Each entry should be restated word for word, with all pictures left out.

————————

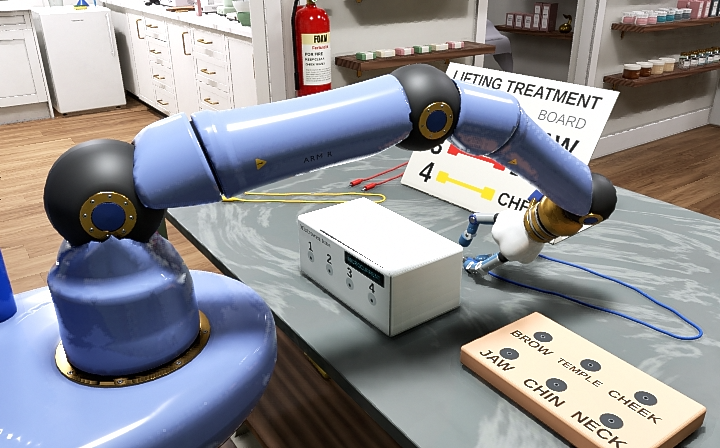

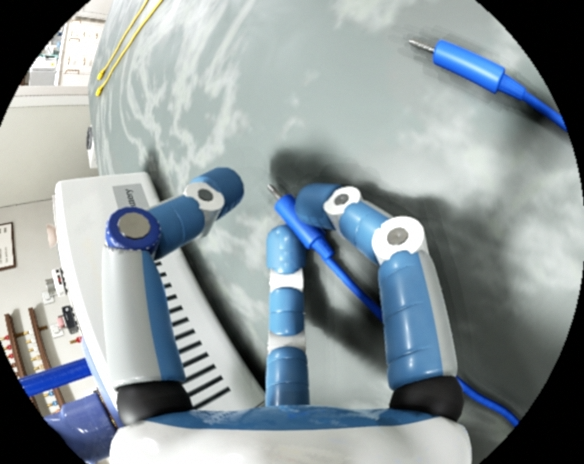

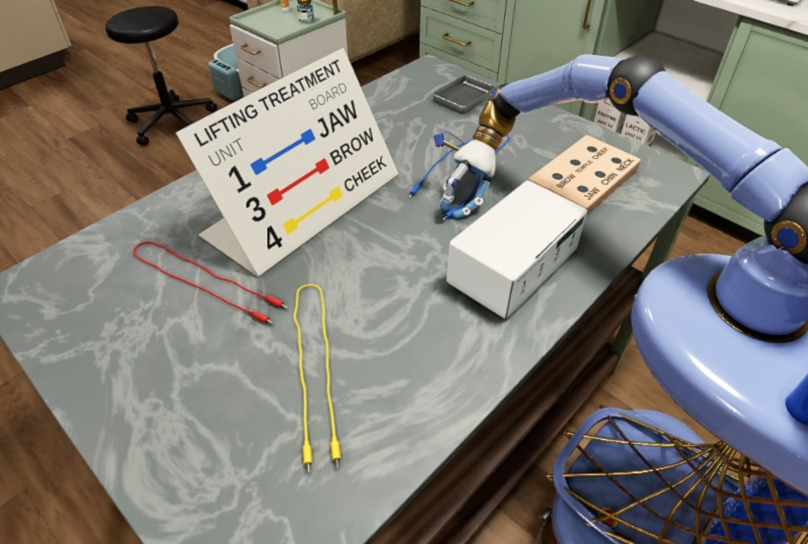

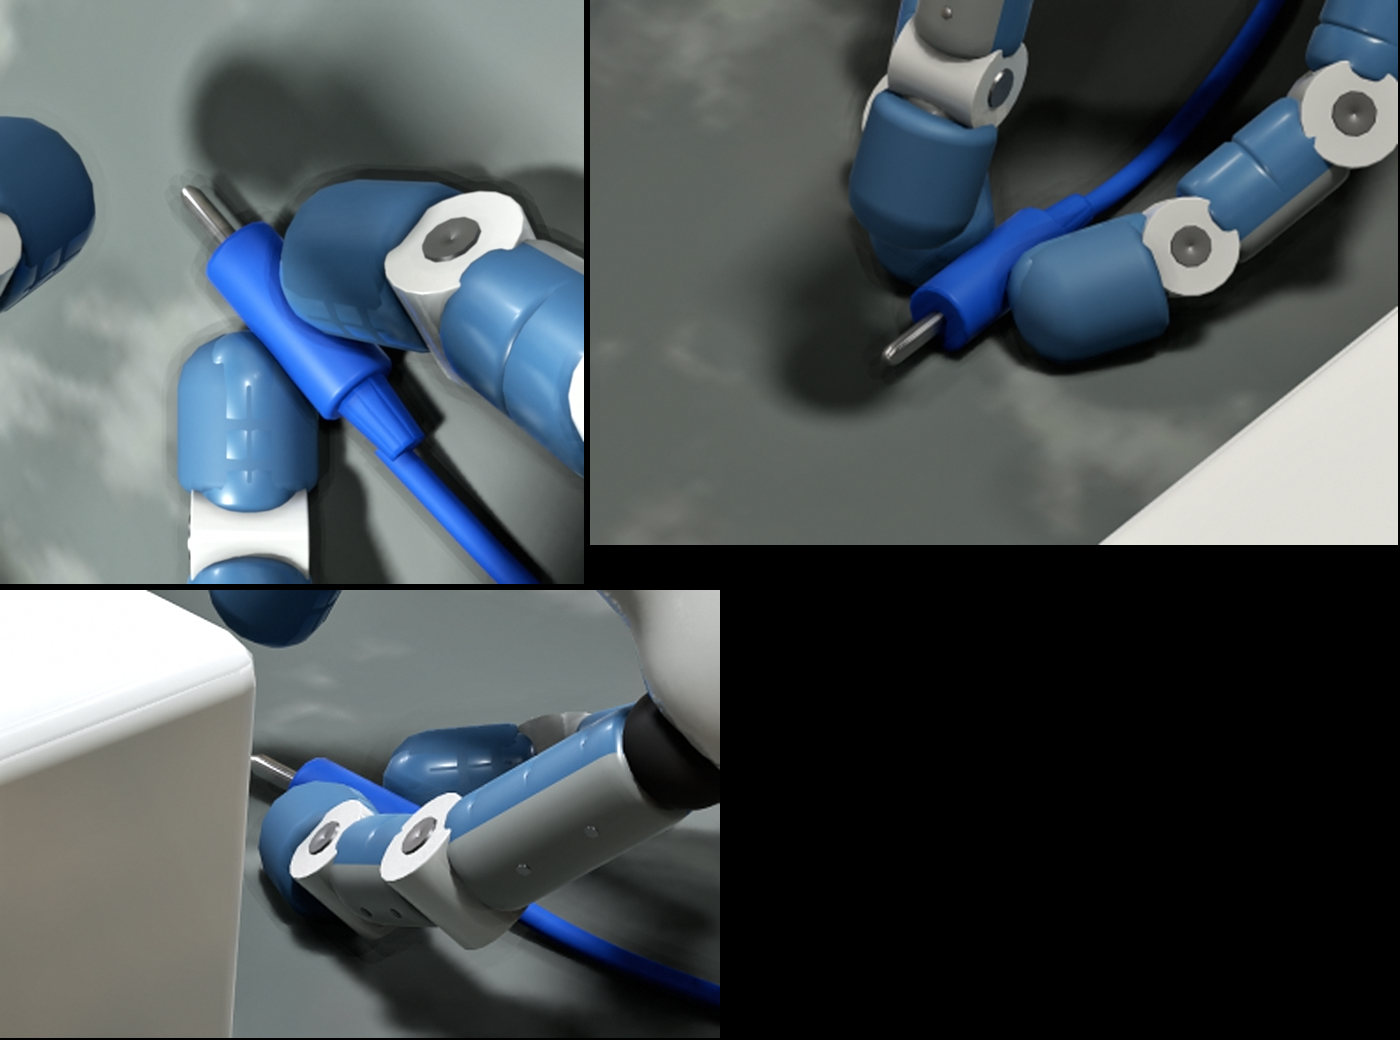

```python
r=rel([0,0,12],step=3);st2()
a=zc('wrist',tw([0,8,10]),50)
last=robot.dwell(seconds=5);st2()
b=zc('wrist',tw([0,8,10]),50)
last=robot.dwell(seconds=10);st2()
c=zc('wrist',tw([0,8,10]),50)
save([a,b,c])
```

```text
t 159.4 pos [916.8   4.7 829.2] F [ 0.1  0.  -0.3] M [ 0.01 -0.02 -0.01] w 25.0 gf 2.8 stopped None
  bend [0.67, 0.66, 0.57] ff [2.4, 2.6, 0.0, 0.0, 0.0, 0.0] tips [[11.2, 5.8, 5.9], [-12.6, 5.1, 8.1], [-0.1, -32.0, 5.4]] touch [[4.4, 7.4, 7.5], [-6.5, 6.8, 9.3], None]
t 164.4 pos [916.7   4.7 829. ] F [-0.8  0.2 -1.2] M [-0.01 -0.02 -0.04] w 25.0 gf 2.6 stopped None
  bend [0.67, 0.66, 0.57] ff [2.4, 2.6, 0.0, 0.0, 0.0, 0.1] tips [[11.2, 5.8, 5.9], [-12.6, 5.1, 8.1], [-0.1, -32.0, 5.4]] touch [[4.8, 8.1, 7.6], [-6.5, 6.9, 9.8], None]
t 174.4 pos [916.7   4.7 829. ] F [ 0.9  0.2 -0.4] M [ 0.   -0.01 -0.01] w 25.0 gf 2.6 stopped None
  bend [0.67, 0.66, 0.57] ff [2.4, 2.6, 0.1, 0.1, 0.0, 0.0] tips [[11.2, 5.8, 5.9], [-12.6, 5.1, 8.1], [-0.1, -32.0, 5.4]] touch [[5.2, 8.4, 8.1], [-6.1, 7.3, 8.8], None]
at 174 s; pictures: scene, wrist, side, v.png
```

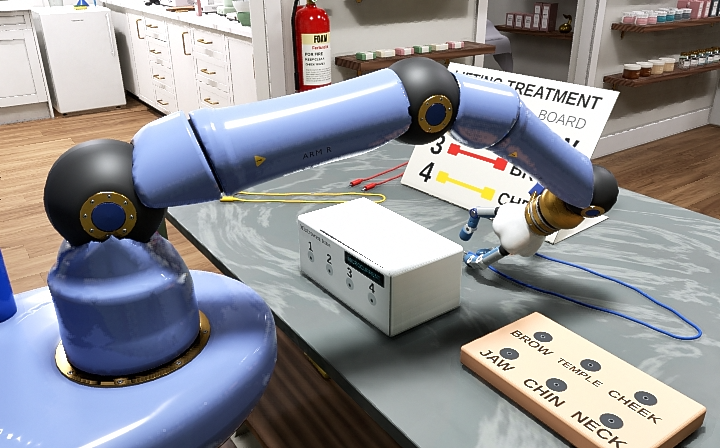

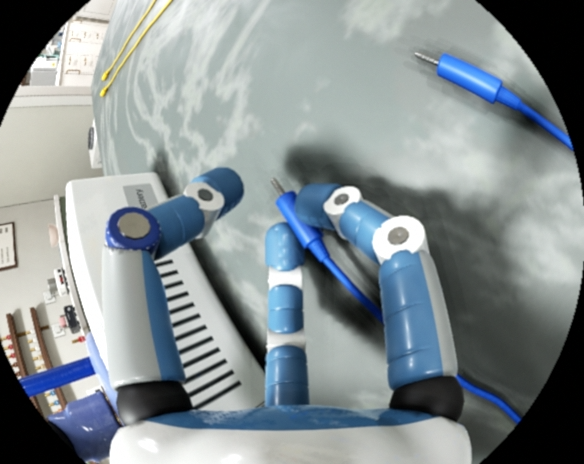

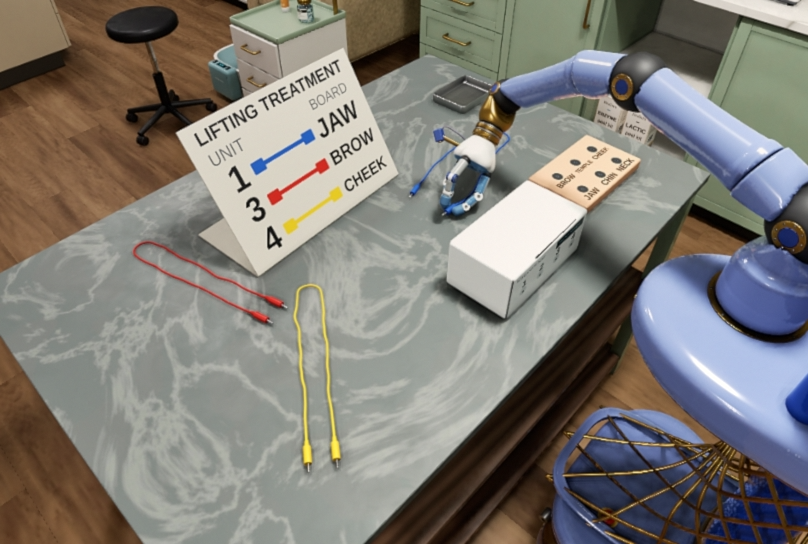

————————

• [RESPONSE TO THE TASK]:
```python
r=rel([0,0,12],step=3);st2()
a=zc('wrist',tw([0,8,10]),50)
last=robot.dwell(seconds=5);st2()
b=zc('wrist',tw([0,8,10]),50)
last=robot.dwell(seconds=10);st2()
c=zc('wrist',tw([0,8,10]),50)
save([a,b,c])
```

```text
t 159.4 pos [916.8   4.7 829.2] F [ 0.1  0.  -0.3] M [ 0.01 -0.02 -0.01] w 25.0 gf 2.8 stopped None
  bend [0.67, 0.66, 0.57] ff [2.4, 2.6, 0.0, 0.0, 0.0, 0.0] tips [[11.2, 5.8, 5.9], [-12.6, 5.1, 8.1], [-0.1, -32.0, 5.4]] touch [[4.4, 7.4, 7.5], [-6.5, 6.8, 9.3], None]
t 164.4 pos [916.7   4.7 829. ] F [-0.8  0.2 -1.2] M [-0.01 -0.02 -0.04] w 25.0 gf 2.6 stopped None
  bend [0.67, 0.66, 0.57] ff [2.4, 2.6, 0.0, 0.0, 0.0, 0.1] tips [[11.2, 5.8, 5.9], [-12.6, 5.1, 8.1], [-0.1, -32.0, 5.4]] touch [[4.8, 8.1, 7.6], [-6.5, 6.9, 9.8], None]
t 174.4 pos [916.7   4.7 829. ] F [ 0.9  0.2 -0.4] M [ 0.   -0.01 -0.01] w 25.0 gf 2.6 stopped None
  bend [0.67, 0.66, 0.57] ff [2.4, 2.6, 0.1, 0.1, 0.0, 0.0] tips [[11.2, 5.8, 5.9], [-12.6, 5.1, 8.1], [-0.1, -32.0, 5.4]] touch [[5.2, 8.4, 8.1], [-6.1, 7.3, 8.8], None]
at 174 s; pictures: scene, wrist, side, v.png
```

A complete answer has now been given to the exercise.